Easter weekend is again upon us.  It’s hard to believe that three years have passed since the World went into hibernation and our lives were forever changed by Covid-19.  As is often my practice during the season of Lent, I fasted on Ash Wednesday and have chosen to abstain from many of the toxic things I regularly put into in my body for the last six weeks.

Since I was a kid I have been “giving up” deserts/sweets for the Lenten season.  This year, a much more expansive approach was in order, having exaggerated some of my unhealthy lifestyle habits since Covid showed up.  For the past six weeks I have focused on sleep, meditation, hydration and exercise.  I have chosen to expel sugary products, alcohol, meat and most animal products from my daily intake.

I have chosen to walk this path with my partner and we are starting to chat about what Easter Sunday holds for us.  What will we eat?  What will we drink?  What will we do to maintain a healthier balance with these habits that we enjoy, but in excess are harmful to these magnificent bodies of ours?  Now that we are in the home stretch, it’s fun to think about all the goodies that will be back on the menu as of Sunday, April 9th.  For me that will certainly include a Reese’s peanut butter egg, and a glass of robust red wine with Easter dinner.

Intentional practices of discipline aside, there are some strong spiritual currents that run through my life around this time of year.  It is a time of deep reflection.
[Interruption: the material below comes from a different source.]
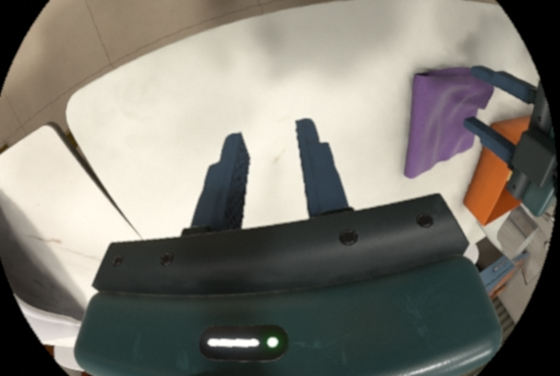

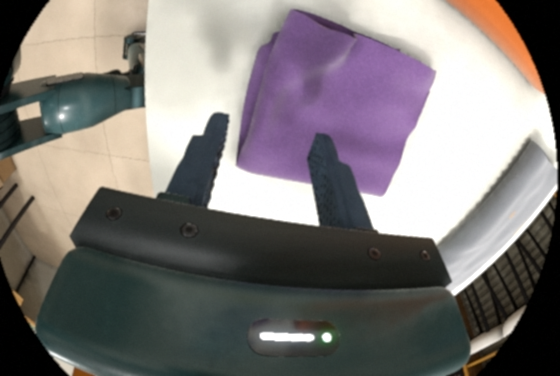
It’s a process of letting go of the Winter season and scanning the landscape for signs of new life.    This part of of the country is overflowing with nature’s promise to deliver warmer temperatures, softer breezes, and bountiful blossoms of life’s expressions bursting out of Mother Earth.  It’s a time of year when what’s happening in my heart, and what’s happening all around me are totally in sync.

So while I look forward to indulging in some of my unhealthy habits, for me this weekend is actually about seeds sprouting.  It’s about rising out of the gray, dampened, hardened ground and watching all the seeds that have patiently waited through Winter’s edge to seek the sunlight and rise.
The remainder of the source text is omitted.